Gezielte Aktionen über LinkedIn, XING, Facebook und Instagram sorgten für Aufmerksamkeit und trugen schnell erste Früchte. Die Maßnahme war vom Start weg eingebettet in ein Gesamtkonzept: Ankerpunkt ist die Website mit allen Informationen zu ProSiebenSat.1 als IT-Arbeitgeber. Diese ist eng verzahnt mit Offline-Events wie Konferenzen, Hackathons, Meetups und Kooperationen mit Universitäten.
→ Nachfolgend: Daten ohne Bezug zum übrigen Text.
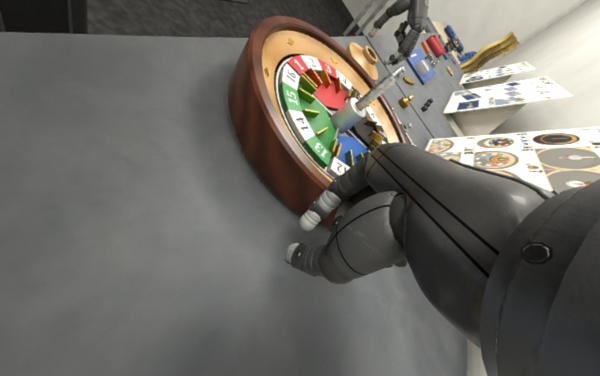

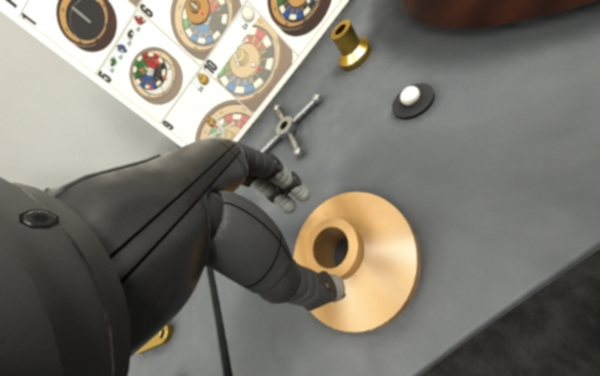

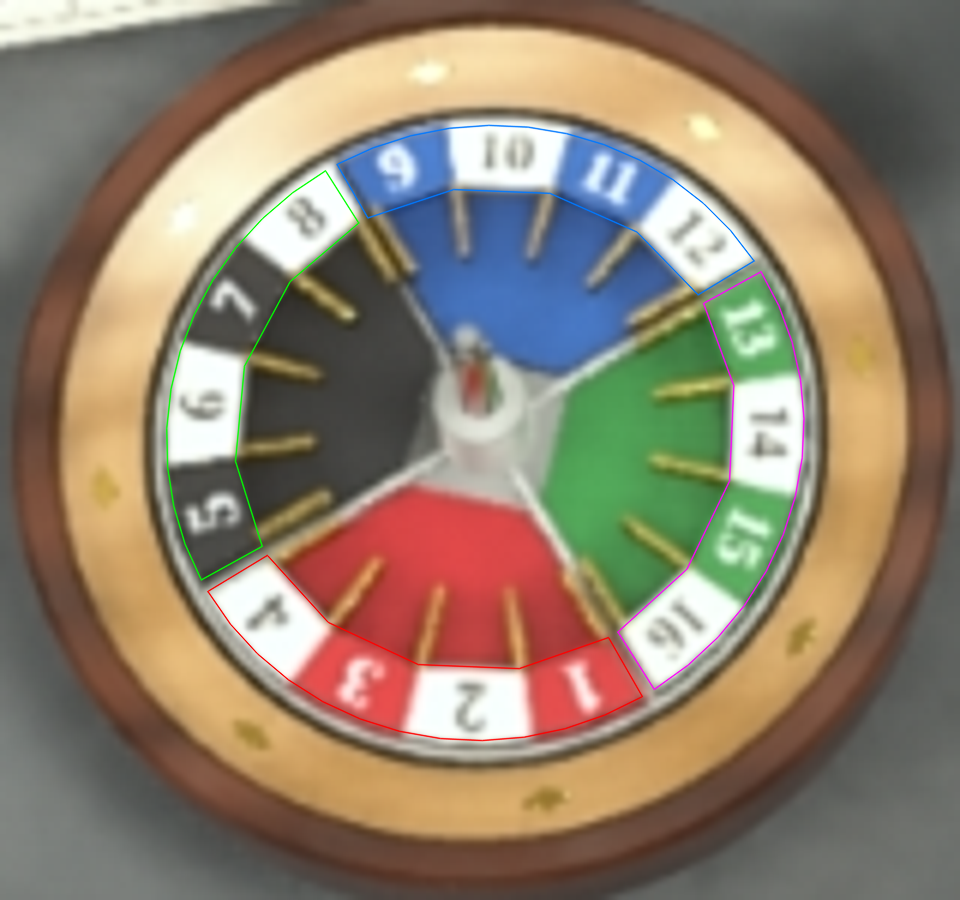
HR weiß, wo man potenzielle Bewerber am besten erreicht. Die konkreten Botschaften kommen von der IT. Und die Kollegen aus der Unternehmenskommunikation sind von Anfang an involviert, unterstützen bei Formulierungen und machen die Aktion und ihre Protagonisten publik.

#Mission Possible

Eine gelebte Dialog- und Beteiligungskultur ist essenziell für den Erfolg eines Unternehmens. Wer zukunftsfähig sein will, muss Wissen vernetzen. Das Arbeiten in verschiedenen, agilen Netzwerkstrukturen ist ungemein bereichernd. Der Blick über den Tellerrand hinaus fördert den Know-how-Transfer und gegenseitiges Verständnis. Ein Tandem, bestehend aus einem HR-Businesspartner und einem PR-Experten, gemeinsames Teamziel, gemeinsame Incentivierung: Why not?

Fakt ist:
Vernetzung schafft unternehmerischen Mehrwert. Vielfalt führt zu besseren Ergebnissen. In gemischten Teams wird differenzierter diskutiert, entstehen mehr und kreativere Ideen. HR und UK können dabei im Zusammenspiel viel bewirken und im Gleichtakt auch der Motor eines Kulturwandelns sein. Beide brauchen natürlich die Freiheit, sich auszuprobieren und neue, innovative Wege zu gehen. Und zwar gemeinsam. Der starre Blick in den eigenen Werkzeugkasten, den man seit Jahren mit sich herumträgt, wird den komplexen Herausforderungen unserer Zeit nicht mehr gerecht.

Autor: Marcus Prosch

Marcus Prosch ist langjähriger Kommunikationsexperte mit den Schwerpunkten Media Relations, Change Communications und Kulturwandel. 18 Jahre war er bei der ProSiebenSat.1 Media SE in verschiedenen leitenden Funktionen tätig, zuletzt als Leiter Unternehmenskommunikation Sales & Digital. In dieser Funktion war es seine Aufgabe, den Such- und Lernprozess des Unternehmens nach innen und außen nachvollziehbar zu machen und Akzeptanz sicherzustellen. Zum November 2018 hat er ProSiebenSat.1 verlassen, um sich nach einer Auszeit einer neuen Herausforderung zu stellen.